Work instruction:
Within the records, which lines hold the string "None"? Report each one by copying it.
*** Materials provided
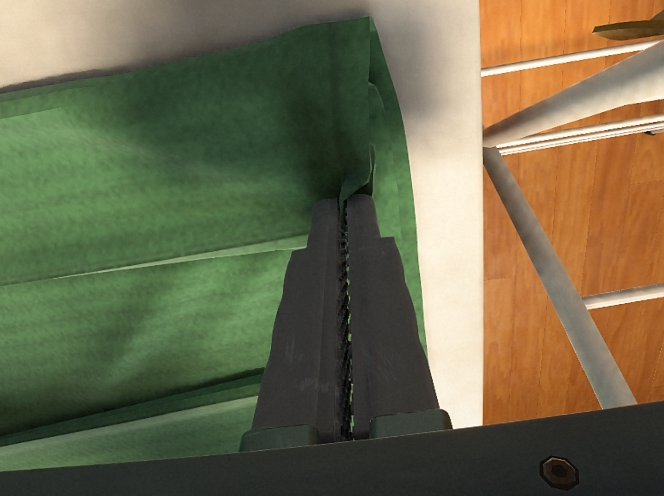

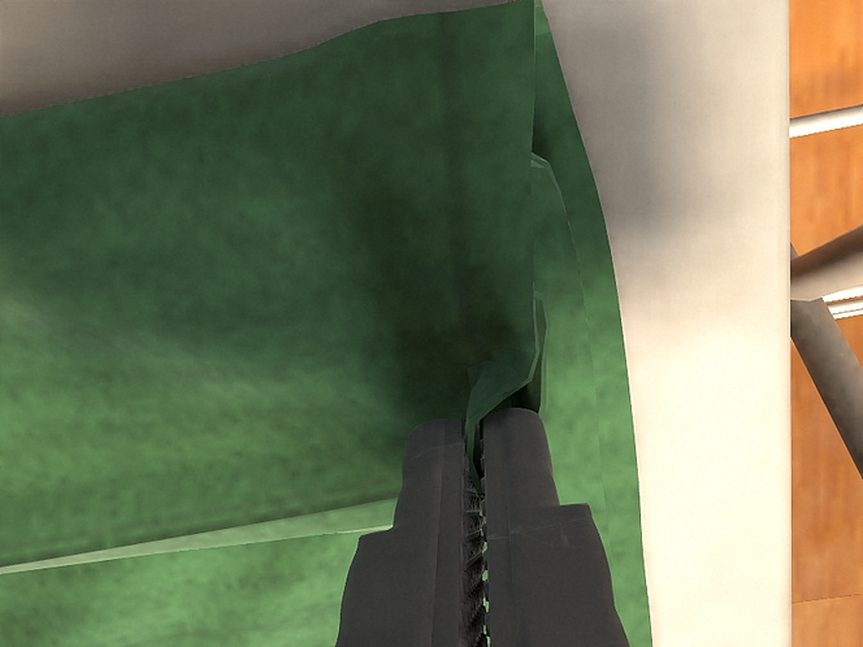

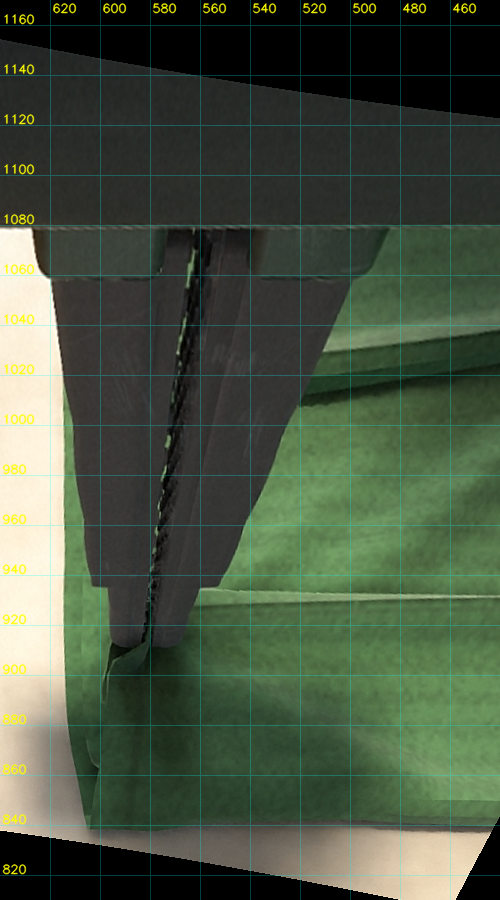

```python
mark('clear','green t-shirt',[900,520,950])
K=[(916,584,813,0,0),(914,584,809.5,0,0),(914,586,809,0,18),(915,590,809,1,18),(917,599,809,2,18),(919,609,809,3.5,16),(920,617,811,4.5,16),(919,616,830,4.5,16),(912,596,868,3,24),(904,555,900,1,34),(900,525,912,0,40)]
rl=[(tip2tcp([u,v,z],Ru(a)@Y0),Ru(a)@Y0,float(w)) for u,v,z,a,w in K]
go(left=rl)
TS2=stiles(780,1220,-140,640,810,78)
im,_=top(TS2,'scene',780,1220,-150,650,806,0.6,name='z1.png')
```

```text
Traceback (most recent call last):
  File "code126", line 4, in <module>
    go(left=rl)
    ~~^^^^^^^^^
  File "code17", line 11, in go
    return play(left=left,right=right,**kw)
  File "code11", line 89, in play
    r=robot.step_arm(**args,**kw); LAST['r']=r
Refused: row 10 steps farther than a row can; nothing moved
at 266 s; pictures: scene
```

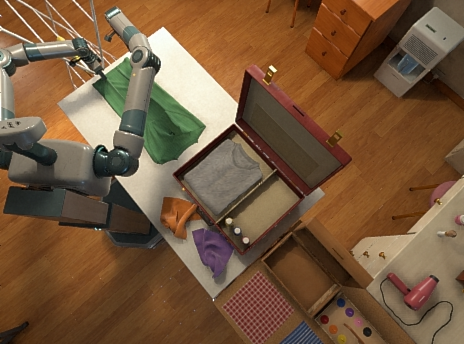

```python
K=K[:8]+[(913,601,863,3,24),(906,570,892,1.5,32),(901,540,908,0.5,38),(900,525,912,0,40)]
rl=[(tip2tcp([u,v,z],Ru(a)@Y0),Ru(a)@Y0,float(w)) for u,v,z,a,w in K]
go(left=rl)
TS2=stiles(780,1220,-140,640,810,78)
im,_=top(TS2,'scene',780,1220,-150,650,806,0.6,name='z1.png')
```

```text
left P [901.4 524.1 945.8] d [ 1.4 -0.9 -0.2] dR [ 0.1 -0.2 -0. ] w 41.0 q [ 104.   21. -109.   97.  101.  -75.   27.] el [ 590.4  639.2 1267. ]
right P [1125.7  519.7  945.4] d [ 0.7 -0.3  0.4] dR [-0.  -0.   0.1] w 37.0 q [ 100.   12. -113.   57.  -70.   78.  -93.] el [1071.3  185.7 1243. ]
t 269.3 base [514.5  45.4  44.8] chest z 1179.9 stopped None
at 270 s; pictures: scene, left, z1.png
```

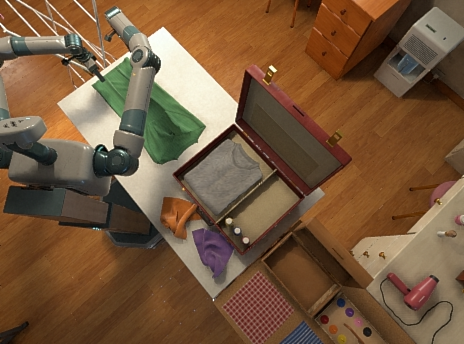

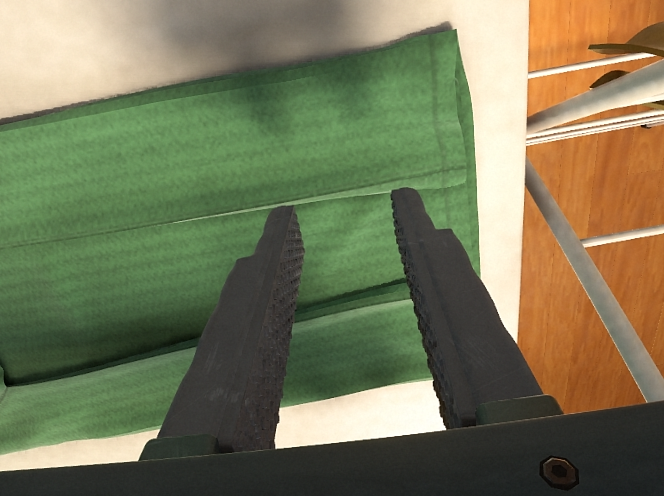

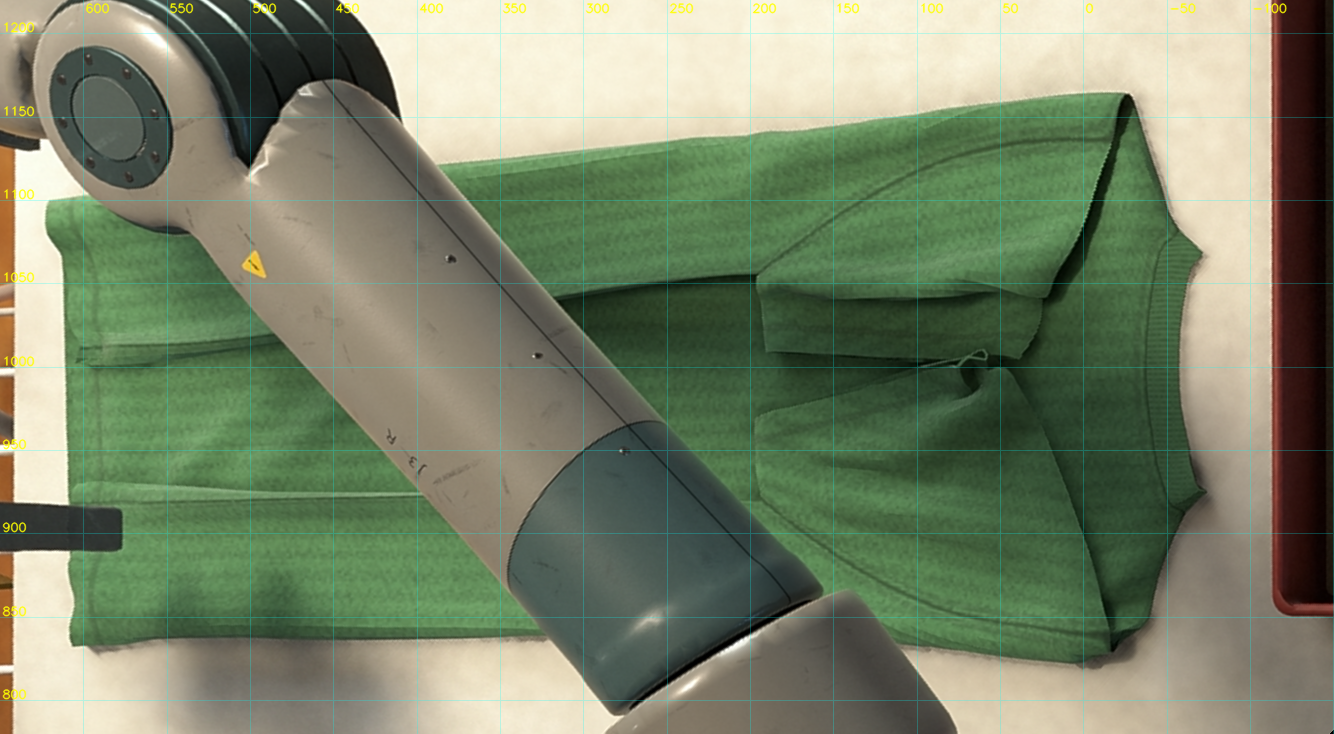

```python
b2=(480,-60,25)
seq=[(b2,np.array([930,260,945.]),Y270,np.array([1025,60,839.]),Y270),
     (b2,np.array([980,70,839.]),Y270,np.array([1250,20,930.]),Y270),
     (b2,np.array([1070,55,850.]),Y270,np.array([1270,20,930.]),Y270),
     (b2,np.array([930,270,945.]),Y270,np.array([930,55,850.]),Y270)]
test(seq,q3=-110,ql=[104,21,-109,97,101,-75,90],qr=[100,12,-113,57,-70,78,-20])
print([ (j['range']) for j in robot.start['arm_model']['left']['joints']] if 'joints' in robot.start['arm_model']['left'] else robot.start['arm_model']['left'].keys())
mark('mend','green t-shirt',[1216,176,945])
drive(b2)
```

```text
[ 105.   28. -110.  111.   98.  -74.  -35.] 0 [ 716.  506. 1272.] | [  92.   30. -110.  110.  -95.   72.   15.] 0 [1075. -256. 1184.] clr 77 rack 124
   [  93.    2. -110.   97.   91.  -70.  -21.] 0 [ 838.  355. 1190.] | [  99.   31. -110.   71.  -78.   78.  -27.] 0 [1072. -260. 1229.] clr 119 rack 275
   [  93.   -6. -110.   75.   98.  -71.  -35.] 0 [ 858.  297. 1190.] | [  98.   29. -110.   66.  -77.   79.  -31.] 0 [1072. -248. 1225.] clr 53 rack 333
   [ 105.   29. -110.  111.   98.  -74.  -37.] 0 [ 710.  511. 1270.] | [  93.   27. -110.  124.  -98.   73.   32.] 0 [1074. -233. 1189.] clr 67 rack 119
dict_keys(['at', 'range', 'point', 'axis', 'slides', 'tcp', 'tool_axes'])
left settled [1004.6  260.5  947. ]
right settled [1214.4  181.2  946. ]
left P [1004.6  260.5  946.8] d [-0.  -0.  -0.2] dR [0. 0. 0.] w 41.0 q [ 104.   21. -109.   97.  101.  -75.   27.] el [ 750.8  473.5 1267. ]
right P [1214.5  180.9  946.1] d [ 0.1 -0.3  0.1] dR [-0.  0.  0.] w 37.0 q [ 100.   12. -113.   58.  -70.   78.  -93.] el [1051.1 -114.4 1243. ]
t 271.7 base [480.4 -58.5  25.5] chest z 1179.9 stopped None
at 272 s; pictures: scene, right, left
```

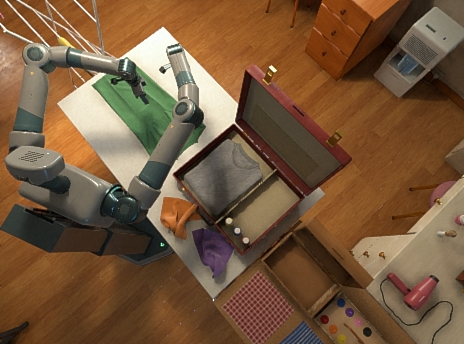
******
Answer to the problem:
t 269.3 base [514.5  45.4  44.8] chest z 1179.9 stopped None
t 271.7 base [480.4 -58.5  25.5] chest z 1179.9 stopped None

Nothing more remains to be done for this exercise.